American banking and financial services corporation

The Mechanics and Farmers Bank (abbreviated as M&F Bank) is an American bank owned by M&F Bancorp, Inc based in Durham, North Carolina. It served as one of the most influential African-American businesses in North Carolina in the 20th century.

It is the second oldest Black-owned bank in the United States. As of July 2026, when M&F agreed to be acquired by Optus Bank of South Carolina, M&F Bank had two branches in Raleigh and Durham and one each in Charlotte, Winston-Salem and Greensboro.

== History ==
In 1907, Manassa Thomas Pope and M. A. Johnson, African-American academics from Raleigh, North Carolina, traveled to Durham to look into the possibility of establishing an African-American construction and loan association.
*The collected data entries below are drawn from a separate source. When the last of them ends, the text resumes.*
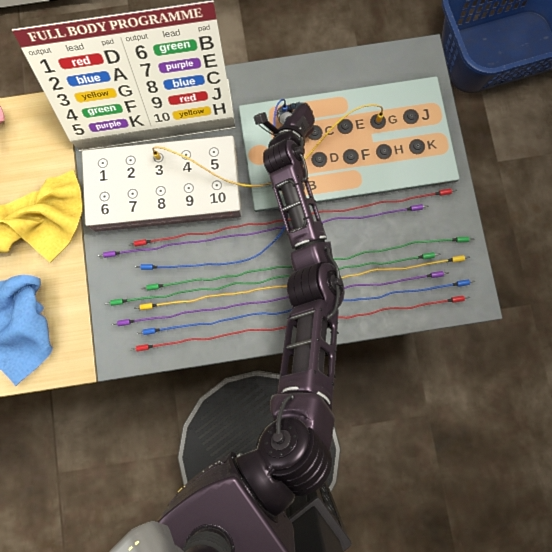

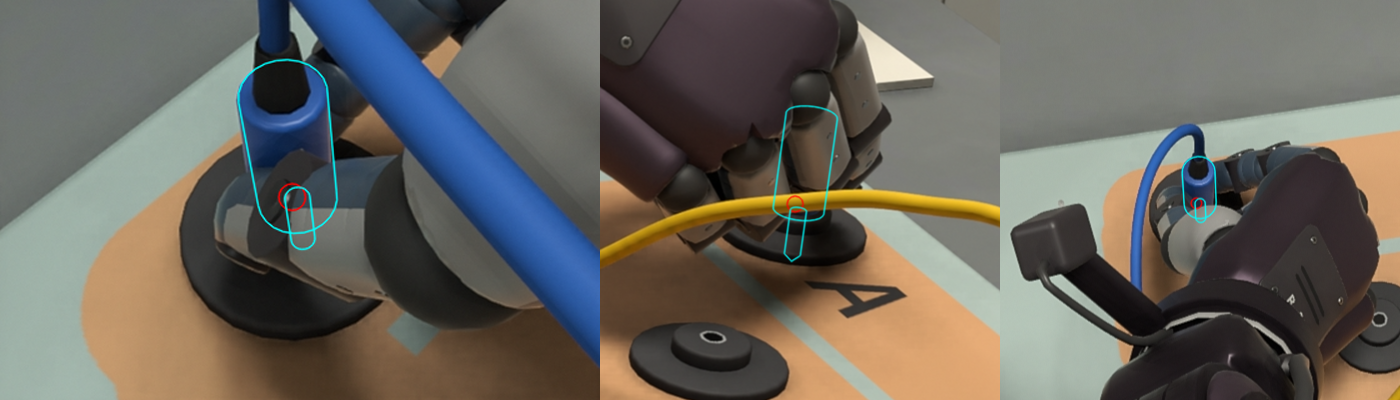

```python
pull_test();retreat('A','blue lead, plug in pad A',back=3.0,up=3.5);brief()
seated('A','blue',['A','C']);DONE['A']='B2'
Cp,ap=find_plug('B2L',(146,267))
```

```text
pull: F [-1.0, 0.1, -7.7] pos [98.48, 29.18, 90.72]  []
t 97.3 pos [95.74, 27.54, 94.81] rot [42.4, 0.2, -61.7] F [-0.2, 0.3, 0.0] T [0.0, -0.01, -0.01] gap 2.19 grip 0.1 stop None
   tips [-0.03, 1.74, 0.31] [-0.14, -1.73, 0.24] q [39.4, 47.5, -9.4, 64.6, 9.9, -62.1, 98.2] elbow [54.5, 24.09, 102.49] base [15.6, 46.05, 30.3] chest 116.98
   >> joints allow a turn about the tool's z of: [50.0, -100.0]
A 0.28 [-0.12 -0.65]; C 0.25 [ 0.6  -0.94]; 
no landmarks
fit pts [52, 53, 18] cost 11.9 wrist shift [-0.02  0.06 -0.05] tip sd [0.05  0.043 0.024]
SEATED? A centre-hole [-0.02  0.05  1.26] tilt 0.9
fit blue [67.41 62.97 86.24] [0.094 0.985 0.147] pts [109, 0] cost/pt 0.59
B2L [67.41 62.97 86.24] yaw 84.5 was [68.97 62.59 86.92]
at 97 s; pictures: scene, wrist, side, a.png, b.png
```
Local African-Americans liked the idea, but they also desired to establish a bank. Seven African-American businessmen in Durham—William Gaston Pearson, Richard B. Fitzgerald, J. A. Dodson, S. L. Warren, James E. Shepard, John Merrick, and W. O. Stevens— raised $10,000 to start a banking institution. Joined by R. Hawkins, they secured a charter from the North Carolina General Assembly to incorporate the Mechanics and Farmers Bank on February 25, 1907. The bank's incorporators and stockholders held their first meeting on July 29 and elected Fitzgerald, Merrick and Pearson president, vice-president, and cashier of the bank, respectively. The Mechanics and Farmers Bank began operations on August 1, 1908, serving the public out of the North Carolina Mutual and Provident Association's headquarters in Hayti, the black business district in Durham. White managers from other institutions frequented Mechanics and Farmers Bank during its first week of operations to assist its employees. After North Carolina Mutual opened a new headquarters on West Parrish Street on December 17, 1921, the bank moved its offices to the first floor of that building, sharing the space with the Mutual Building and Loan Association. The bank's stated policy was to provide "no large loans...to a few profiteers, but rather conservative sums to needy farmers and laborers."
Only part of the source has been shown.